24 août 2011

Népal et pays himalayens

Isabelle Massieu (1844–1932), femme de lettres et voyageuse française, fut la première femme française à visiter le Népal. En 1892, elle entreprit depuis Paris, sa ville natale, une série de voyages qui l'emmenèrent dans presque toutes les parties de l'Asie et qui la conduisirent vers la publication de plusieurs livres populaires. Népal et pays himalayens est un compte-rendu original de son voyage de 1908 dans la vallée de la Sutlej située en Inde septentrionale et traversant le Népal, le Bhoutan et le Sikkim jusqu'au Tibet. Massieu décrit la population, les paysages et l'architecture des pays visités, la ville de Katmandou, capitale du Népal, le temple spectaculaire de Changu Narayana, ainsi que les activités économiques telles que la production de thé. Sont également inclus les comptes-rendus de ses rencontres avec l'explorateur, géographe et écrivain voyageur suédois, Sven Hedin ; le psychologue et anthropologiste social français Gustave Le Bon ; l'indianiste français Sylvain Lévi et le missionnaire, lexicographe et érudit tibétain catholique, le Père Desgodins. L'ouvrage comprend six cartes et de nombreuses photographies et illustrations.

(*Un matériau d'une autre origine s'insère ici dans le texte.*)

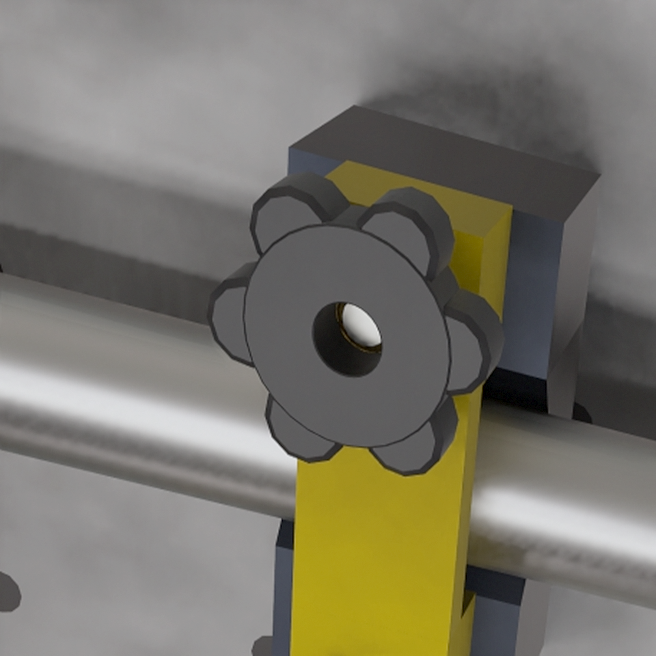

Un catalogue de manuscrits sur feuilles de palmiers et sur papier de qualité appartenant à la bibliothèque de Durbar au Népal

Mahāmahopādhyāya Hara Prasād Sastri, érudit indien affilié à la Société Asiatique du Bengale, et Cecil Bendall, professeur de sanscrit à l'université de Cambridge, réalisèrent une expédition de recherche au Népal entre 1898 et 1899. L'objectif principal de l'expédition était d'examiner et de cataloguer les manuscrits sur feuilles de palmiers de la bibliothèque de Durbar, dont bon nombre furent acquis par Mahārāja Sir Vīra Sumsher Jung Bahādur Rānā. Selon Bendall, cette collection, « en regard de l'antiquité des documents » « n'était surpassée par aucune autre bibliothèque en sanskrit existante. » Ce livre, imprimé en 1905, contient un catalogue complet des manuscrits, écrits en diverses langues d'Inde et du Népal, préparé par Sastri. Sont repris dans le catalogue des textes et ouvrages concernant la médecine, l'astronomie, le théâtre, la poésie, la rhétorique, la politique et d'autres sujets. Certains des manuscrits les plus rares, y compris plusieurs en langue historique Gupta sont décrits en détail. Un ouvrage intitulé « Histoire du Népal et des royaumes environnants (1000 - 1600 apr. J.-C.) », compilé par Bendall et basé sur les textes des manuscrits de la bibliothèque de Durbar est également inclus. L'histoire contient des tableaux indiquant les rois régnant du Népal et des royaumes avoisinants.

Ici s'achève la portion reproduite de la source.